If you can restructure the business to suit the potential buyer before purchase eg implement redundancies, you will get the benefit in value and it will be less hassle for the buyer.

A buyer, while not admitting it in a sales process, will always look closely at the real contribution to profits post acquisition of the target. It is important that the seller and his advisors are also aware of this in order to get the best deal.

By clearly understanding what benefits your business would be to a potential purchaser will help you arrive at a decent value even in these times. Use any available time to restructure to maximise value but don't leave it too late.

"A Time to Buy"
The current recession provides great acquisition opportunities for cash rich companies.  If you or your client don't necessarily fall into that category, that does not mean the opportunities do not exist. Although there is an uncertainty about the availability of bank funding, we have to presume that good deals will get some level of leverage funding, particularly with improved bank liquidity following the Government Guarantee Scheme. Lower interest rates, if passed on by the banks will also help.
If your company or your clients company is acquisition minded, a proactive strategy should include the following:

Research
Determine suitable targets in industry sector and compatibility with goals.

Information
Gather as much information on the targets including company search information, trade reports, rumours, etc.

Approach
Consider direct approach or through adviser.

Valuation
Look at other deals in the sector, reason for sales and synergies.  Factor in current market conditions, in particular impact on profitability and lower profit multiples in sector.

Funding
Use own funds or consider out side investment or ability to raise debt.

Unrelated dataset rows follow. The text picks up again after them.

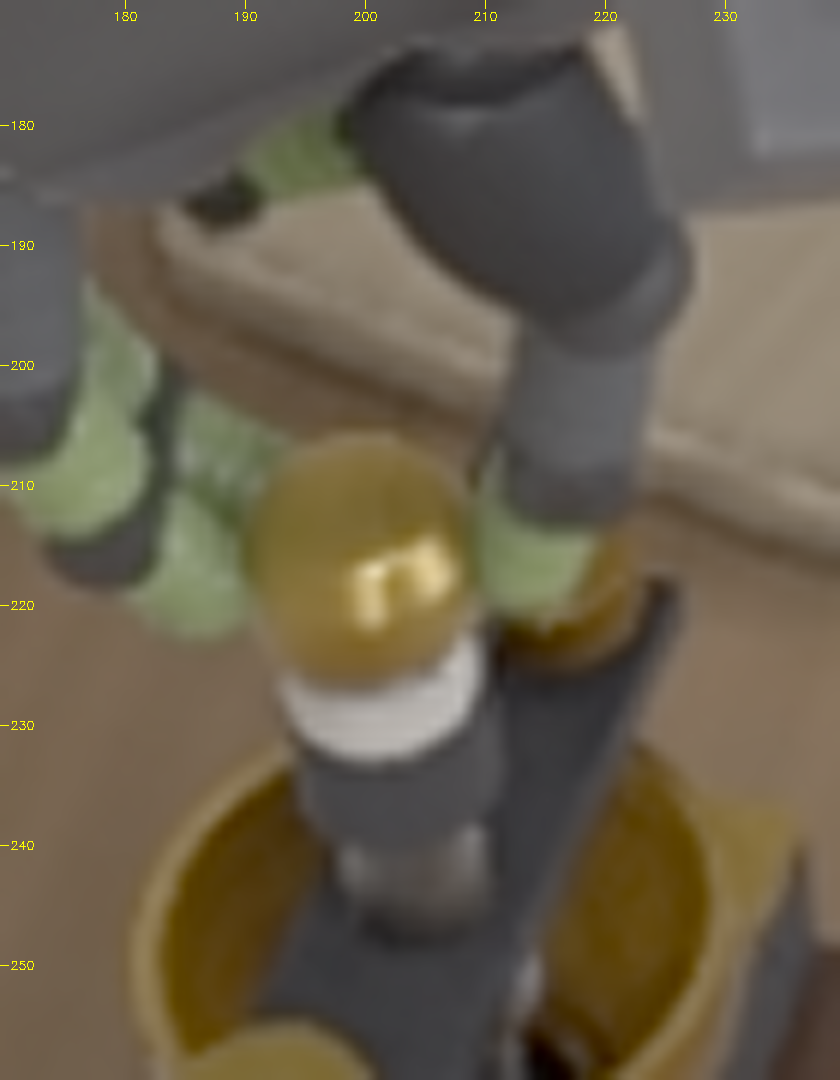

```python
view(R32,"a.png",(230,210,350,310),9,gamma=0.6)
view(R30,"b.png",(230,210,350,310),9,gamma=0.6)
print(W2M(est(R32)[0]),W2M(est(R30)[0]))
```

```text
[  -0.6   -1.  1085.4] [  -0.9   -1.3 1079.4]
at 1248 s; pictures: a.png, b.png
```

If you hear about a company in financial difficulty it may not always be best to wait for liquidation because the benefits of a lower price paid to a liquidator will possibly be off-set by the negative trading impact of liquidation.
Having said that, a greater emphasis on due diligence will be required where the target is a distressed company.  Understand the reasons why trading/profitability has deteriorated and ensuring that post-acquisition it can be turned around and make a positive contribution to the merged entity within a reasonable period.

If you ultimately are buying from a liquidator, the negative aspects of the liquidation should be factored into future performance. Also, contracts with customers and suppliers will have to be renegotiated.  The acquisition will likely be an assets purchase which may result in a less favourable stamp duty scenario. For a buyer and a seller timing is everything. As a business owner, avoid a distressed sale by being aware, as far as possible, of changing circumstances and their impact on the business and be ready, prepared and willing to make hard decisions to maximise value.

For a buyer, this is the best time to buy. There is real opportunity to get value with businesses under pressure and with low valuation multiples.  Take a proactive approach now and research potential targets.